Open elpaso opened 4 years ago

elpaso commented 4 years ago

QGIS Raster Temporal Catalog Data Provider

Date 2020/08/10

Author Alessandro Pasotti (@elpaso)

Contact elpaso at itopen dot it

maintainer @elpaso

Version QGIS 3.18

Summary

Many kinds of earth observations or model outputs are provided as a (potentially huge) series of individual raster files, each file has a timestamp or a time range that provides information about the temporal validity of the data.

The original use case it for QGIS Server WMS-T but the proposed solution would also allow to expose a directory of raster layers as single temporally enabled raster in the desktop, to be used with the temporal controller.

For QGIS Server WMS-T, there are at least two valid reasons to expose the individual layer as a single temporally enabled layer, The main reason of exposing a single layer instead of all the individual is that it is required by the "OGC Best Practice for using Web Map Services (WMS) with Time-Dependent or Elevation-Dependent Data (1.0)" [1] which recommends to expose the layers as a single layer with a TIME dimension.

The other reason is that by serving each layer individually we would have a huge GetCapabilities response and cause severe performance issues.

Proposed Solution

This proposal consists in the implementation of a new raster catalog data provider that will expose a set of individual raster layers as a single logical raster layer.
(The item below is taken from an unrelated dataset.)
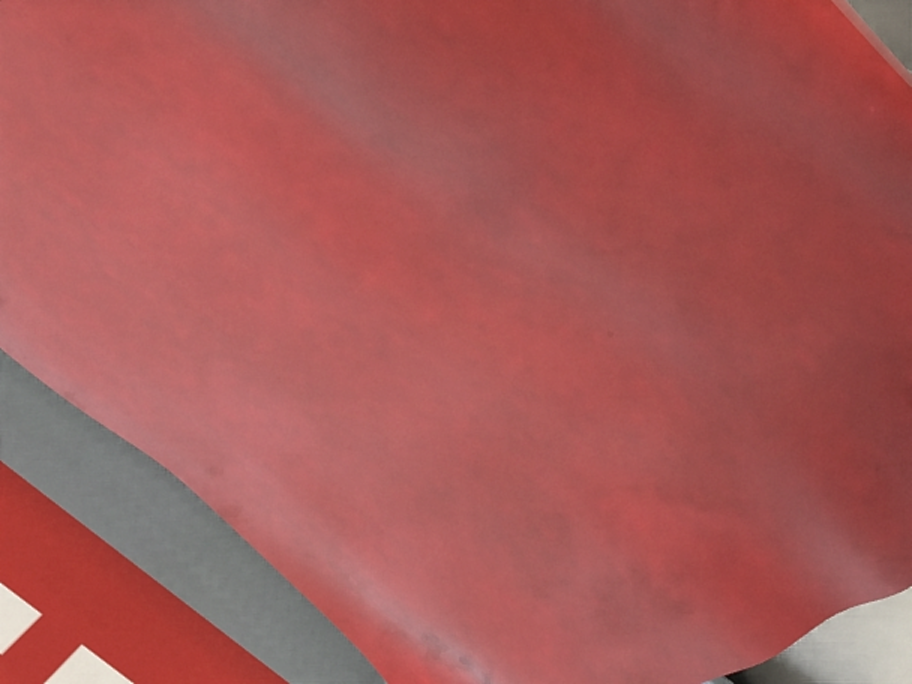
The catalog may contain child layers which differ in geographic extent, temporal range, or some other dimension. Conceptually, a raster catalog layer is very similar to a GDAL virtual raster vrt file, where many individual source rasters are exposed through QGIS as a single map layer. The approach outlined in this QEP differs from a GDAL vrt in that the individual child layers may not necessarily be a GDAL based backend, but could potentially be any type of raster layer possible in QGIS (including WMS, postgres raster, etc).
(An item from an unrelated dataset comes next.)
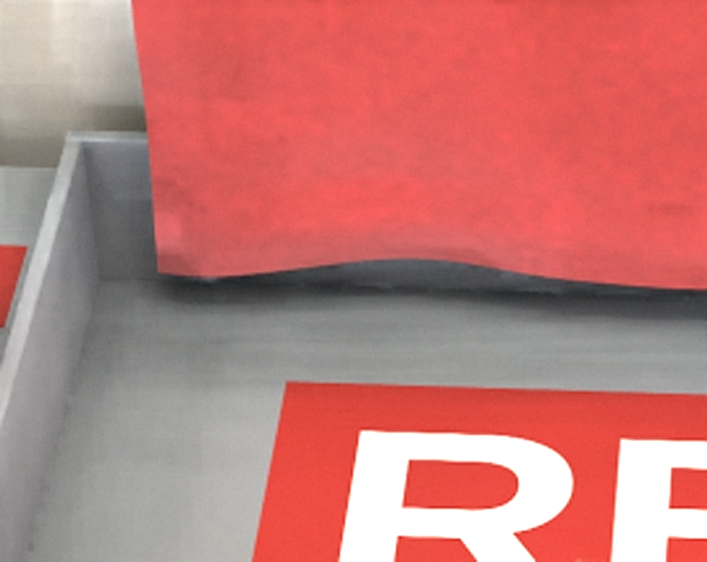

This proposal consists in the implementation of a new raster catalog data provider that will expose a set of individual raster layers as a single temporally-enabled raster layer. The temporal capabilities of the catalog layer will be automatically calculated and exposed in both the desktop and the server context (as WMS-T).

New classes:

the data provider will initially implement a

but the idea is to allow for further implementations like for example a GPKG raster catalog data provider that would serve GPKG rasters as a temporal series.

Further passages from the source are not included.